In a blog titled “New TSA Policy May Lead to Increased Scrutiny of Reading Material”, he says the move would lead inevitably to “greater scrutiny of passengers’ reading materials”, adding: “Someone reading Arab or Muslim literature in today’s environment has all too much cause to worry about discrimination.”

In 2009 a student travelling from Philadelphia to California was interrogated for five hours after airport security staff found some Arabic language flash cards and a book called Rogue Nation: American Unilateralism and the Failure of Good Intentions in his cabin baggage.

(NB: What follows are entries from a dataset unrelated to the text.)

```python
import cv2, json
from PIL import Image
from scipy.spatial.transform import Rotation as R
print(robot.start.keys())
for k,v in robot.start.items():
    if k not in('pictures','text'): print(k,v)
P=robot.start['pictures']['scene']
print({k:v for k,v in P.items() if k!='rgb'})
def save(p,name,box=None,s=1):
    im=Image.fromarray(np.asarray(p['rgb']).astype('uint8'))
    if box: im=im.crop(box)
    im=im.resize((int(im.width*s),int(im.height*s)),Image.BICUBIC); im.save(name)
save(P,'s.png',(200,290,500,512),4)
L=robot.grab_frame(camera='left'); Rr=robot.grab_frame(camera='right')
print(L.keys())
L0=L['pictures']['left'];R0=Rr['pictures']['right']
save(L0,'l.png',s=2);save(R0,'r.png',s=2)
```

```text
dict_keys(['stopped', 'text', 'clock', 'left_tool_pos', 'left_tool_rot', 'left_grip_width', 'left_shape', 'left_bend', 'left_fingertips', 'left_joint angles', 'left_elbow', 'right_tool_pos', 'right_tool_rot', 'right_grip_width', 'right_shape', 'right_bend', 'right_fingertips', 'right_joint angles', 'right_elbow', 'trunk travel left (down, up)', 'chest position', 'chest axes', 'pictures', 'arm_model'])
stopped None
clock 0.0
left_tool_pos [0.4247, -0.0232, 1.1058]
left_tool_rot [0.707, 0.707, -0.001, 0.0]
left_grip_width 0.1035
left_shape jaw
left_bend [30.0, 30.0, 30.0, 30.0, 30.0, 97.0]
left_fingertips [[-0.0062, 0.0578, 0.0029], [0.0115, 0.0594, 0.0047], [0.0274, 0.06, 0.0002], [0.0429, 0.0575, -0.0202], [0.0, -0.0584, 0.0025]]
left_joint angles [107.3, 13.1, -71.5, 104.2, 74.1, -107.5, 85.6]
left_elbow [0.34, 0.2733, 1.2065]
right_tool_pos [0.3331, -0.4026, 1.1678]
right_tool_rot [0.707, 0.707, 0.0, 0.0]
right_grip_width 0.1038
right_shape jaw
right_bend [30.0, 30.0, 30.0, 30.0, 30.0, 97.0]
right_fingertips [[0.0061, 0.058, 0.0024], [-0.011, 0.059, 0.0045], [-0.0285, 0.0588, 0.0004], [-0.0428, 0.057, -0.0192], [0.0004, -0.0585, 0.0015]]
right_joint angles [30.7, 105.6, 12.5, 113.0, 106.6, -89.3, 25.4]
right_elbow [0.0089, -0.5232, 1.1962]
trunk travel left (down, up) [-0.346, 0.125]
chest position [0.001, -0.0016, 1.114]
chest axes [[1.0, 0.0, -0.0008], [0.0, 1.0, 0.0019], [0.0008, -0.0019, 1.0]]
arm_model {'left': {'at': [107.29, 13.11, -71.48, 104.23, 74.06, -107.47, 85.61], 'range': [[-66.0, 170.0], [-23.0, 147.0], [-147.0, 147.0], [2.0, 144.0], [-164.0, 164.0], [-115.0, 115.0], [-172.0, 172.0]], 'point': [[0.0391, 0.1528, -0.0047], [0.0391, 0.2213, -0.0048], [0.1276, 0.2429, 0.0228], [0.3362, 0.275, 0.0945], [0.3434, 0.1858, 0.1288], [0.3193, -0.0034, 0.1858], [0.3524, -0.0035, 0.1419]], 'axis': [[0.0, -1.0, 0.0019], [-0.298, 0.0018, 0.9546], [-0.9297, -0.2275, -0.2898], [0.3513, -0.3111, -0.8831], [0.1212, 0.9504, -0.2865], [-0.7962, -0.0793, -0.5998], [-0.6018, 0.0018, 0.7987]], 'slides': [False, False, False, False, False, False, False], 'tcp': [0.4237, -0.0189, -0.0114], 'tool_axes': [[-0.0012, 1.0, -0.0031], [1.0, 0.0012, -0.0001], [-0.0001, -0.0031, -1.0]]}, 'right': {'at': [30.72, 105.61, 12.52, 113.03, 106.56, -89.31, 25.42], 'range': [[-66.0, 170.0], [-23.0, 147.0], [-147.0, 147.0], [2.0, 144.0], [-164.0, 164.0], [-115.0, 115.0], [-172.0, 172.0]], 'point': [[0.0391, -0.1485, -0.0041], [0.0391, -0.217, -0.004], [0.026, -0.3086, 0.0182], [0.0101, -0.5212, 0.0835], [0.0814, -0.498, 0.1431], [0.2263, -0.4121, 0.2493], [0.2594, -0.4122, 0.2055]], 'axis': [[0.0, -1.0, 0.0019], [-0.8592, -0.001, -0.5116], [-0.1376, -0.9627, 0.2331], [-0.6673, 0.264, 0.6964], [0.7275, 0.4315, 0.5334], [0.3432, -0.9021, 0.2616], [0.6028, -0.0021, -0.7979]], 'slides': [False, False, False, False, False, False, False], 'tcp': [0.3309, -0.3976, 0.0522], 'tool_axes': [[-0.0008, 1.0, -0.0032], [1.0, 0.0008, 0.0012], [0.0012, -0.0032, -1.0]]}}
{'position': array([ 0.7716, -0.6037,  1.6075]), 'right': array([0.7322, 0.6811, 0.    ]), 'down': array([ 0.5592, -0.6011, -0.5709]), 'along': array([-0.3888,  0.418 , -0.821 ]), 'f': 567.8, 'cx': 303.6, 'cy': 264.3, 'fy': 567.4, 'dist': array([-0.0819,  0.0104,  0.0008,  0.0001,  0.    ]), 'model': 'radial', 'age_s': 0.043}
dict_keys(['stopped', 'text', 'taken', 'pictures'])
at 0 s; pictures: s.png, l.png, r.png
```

Mr Stanley said: “TSA checkpoints are not general law enforcement stops.” Besides the risk that someone might be suspected of being a terrorist, ACLU is also concerned about privacy.

“A person who is reading a book entitled Overcoming Sexual Abuse or Overcoming Sexual Dysfunction is not likely to want to plop that volume down on the conveyor belt for all to see,” said Mr Stanley.

“Even someone reading a bestseller like Fifty Shades of Grey or a mild self-help book with a title such as What Should I Do With My Life? might be shy about exposing his or her reading habits.”

The TSA currently employs several thousand “Behavior Detection Officers”, looking for passengers demonstrating “excessive fear or stress” and subjecting them to additional screening.